With laptops it could work, with smartphones over the big distance - maybe not.

Please take a look at the mesh AP design guide:

http://www.cisco.com/en/US/docs/wireless/technology/mesh/7.0MR1/design/guide/MeshAP_70MR1.html#wp2187586

I pointed specifically to the client-ap distance/power table.

Abhishek Abhishek
Cisco Employee
Cisco Employee

As per your diagram attached, i can find that you can use omni-directional antenna as an omnidirectional antenna is a class of antenna which radiates radio wave power uniformly in all directions in one plane, with the radiated power decreasing with elevation angle above or below the plane, dropping to zero on the antenna's axis.

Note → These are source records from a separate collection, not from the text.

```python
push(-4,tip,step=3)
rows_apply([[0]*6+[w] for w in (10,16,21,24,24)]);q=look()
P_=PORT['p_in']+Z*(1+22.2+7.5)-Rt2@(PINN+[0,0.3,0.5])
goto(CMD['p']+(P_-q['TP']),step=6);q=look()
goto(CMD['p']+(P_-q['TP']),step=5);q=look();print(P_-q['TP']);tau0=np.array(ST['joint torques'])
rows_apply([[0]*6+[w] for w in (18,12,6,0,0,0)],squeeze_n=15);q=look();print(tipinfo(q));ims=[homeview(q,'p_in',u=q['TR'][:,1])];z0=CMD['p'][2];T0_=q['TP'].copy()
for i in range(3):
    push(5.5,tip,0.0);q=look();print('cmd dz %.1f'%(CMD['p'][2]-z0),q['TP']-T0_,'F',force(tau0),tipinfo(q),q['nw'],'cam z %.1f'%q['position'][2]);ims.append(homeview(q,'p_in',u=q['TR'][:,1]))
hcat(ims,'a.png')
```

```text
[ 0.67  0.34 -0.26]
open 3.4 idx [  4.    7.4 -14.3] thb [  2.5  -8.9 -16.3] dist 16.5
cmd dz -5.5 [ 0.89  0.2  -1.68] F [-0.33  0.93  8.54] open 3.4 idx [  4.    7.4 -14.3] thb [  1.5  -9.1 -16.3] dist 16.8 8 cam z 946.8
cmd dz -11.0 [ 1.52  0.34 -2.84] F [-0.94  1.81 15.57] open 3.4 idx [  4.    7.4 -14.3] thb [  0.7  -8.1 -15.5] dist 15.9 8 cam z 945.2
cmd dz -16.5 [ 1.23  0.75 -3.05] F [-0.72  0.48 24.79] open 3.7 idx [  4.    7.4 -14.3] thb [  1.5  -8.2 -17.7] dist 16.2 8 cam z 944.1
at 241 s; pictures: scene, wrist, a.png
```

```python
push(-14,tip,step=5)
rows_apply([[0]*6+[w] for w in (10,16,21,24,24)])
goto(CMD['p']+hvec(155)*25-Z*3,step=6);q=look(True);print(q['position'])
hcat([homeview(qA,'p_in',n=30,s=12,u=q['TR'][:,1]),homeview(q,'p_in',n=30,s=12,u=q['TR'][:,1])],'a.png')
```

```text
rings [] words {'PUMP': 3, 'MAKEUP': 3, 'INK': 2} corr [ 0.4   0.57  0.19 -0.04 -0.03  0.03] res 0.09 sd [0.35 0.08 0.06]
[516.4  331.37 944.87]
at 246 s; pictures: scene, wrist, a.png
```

And in your topology you can attach each other having mesh topology.And 2.4 Ghz will be preferred in comparision to 5 Ghz as 2.4 Ghz has longer range.And also few devices are able to operate in 5 GHz range.

I'd object the statement of 5GHz having longer range than 2.4GHz. From RF perspective this is the oposite - 2.4GHz has a longer range, and as for the AP the output power of both frequencies is about the same. 

I have also mentioned the same thing, please have a look again "as 2.4 Ghz has longer range"

I don't know what was I reading?! Sorry my mistake.

kaaftab
Level 4
Level 4

I agree with every ones reply but AP range is one thing but capacity planing is an other try to have a professional to do a site survay and wireless mesh will be the most cost effective solution in many situations and ROI will be far better.